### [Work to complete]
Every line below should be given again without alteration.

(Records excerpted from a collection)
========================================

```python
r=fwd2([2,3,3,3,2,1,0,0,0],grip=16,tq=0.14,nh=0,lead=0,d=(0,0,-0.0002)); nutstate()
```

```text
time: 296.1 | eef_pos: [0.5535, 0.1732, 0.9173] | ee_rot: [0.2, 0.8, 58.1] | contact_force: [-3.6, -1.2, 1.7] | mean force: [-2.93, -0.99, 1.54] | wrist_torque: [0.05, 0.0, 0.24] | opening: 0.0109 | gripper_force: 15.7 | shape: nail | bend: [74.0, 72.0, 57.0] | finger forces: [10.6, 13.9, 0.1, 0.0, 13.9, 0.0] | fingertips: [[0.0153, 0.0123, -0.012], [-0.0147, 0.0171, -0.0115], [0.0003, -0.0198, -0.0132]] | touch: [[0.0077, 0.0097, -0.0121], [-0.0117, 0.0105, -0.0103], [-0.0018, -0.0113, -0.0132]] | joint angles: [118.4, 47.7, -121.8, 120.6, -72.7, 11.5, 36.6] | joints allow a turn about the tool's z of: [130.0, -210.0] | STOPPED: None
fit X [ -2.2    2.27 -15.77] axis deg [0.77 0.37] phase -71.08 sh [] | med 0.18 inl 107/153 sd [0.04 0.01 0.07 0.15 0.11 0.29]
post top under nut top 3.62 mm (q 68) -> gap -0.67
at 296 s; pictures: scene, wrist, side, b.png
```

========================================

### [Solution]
```python
r=fwd2([2,3,3,3,2,1,0,0,0],grip=16,tq=0.14,nh=0,lead=0,d=(0,0,-0.0002)); nutstate()
```

```text
time: 296.1 | eef_pos: [0.5535, 0.1732, 0.9173] | ee_rot: [0.2, 0.8, 58.1] | contact_force: [-3.6, -1.2, 1.7] | mean force: [-2.93, -0.99, 1.54] | wrist_torque: [0.05, 0.0, 0.24] | opening: 0.0109 | gripper_force: 15.7 | shape: nail | bend: [74.0, 72.0, 57.0] | finger forces: [10.6, 13.9, 0.1, 0.0, 13.9, 0.0] | fingertips: [[0.0153, 0.0123, -0.012], [-0.0147, 0.0171, -0.0115], [0.0003, -0.0198, -0.0132]] | touch: [[0.0077, 0.0097, -0.0121], [-0.0117, 0.0105, -0.0103], [-0.0018, -0.0113, -0.0132]] | joint angles: [118.4, 47.7, -121.8, 120.6, -72.7, 11.5, 36.6] | joints allow a turn about the tool's z of: [130.0, -210.0] | STOPPED: None
fit X [ -2.2    2.27 -15.77] axis deg [0.77 0.37] phase -71.08 sh [] | med 0.18 inl 107/153 sd [0.04 0.01 0.07 0.15 0.11 0.29]
post top under nut top 3.62 mm (q 68) -> gap -0.67
at 296 s; pictures: scene, wrist, side, b.png
```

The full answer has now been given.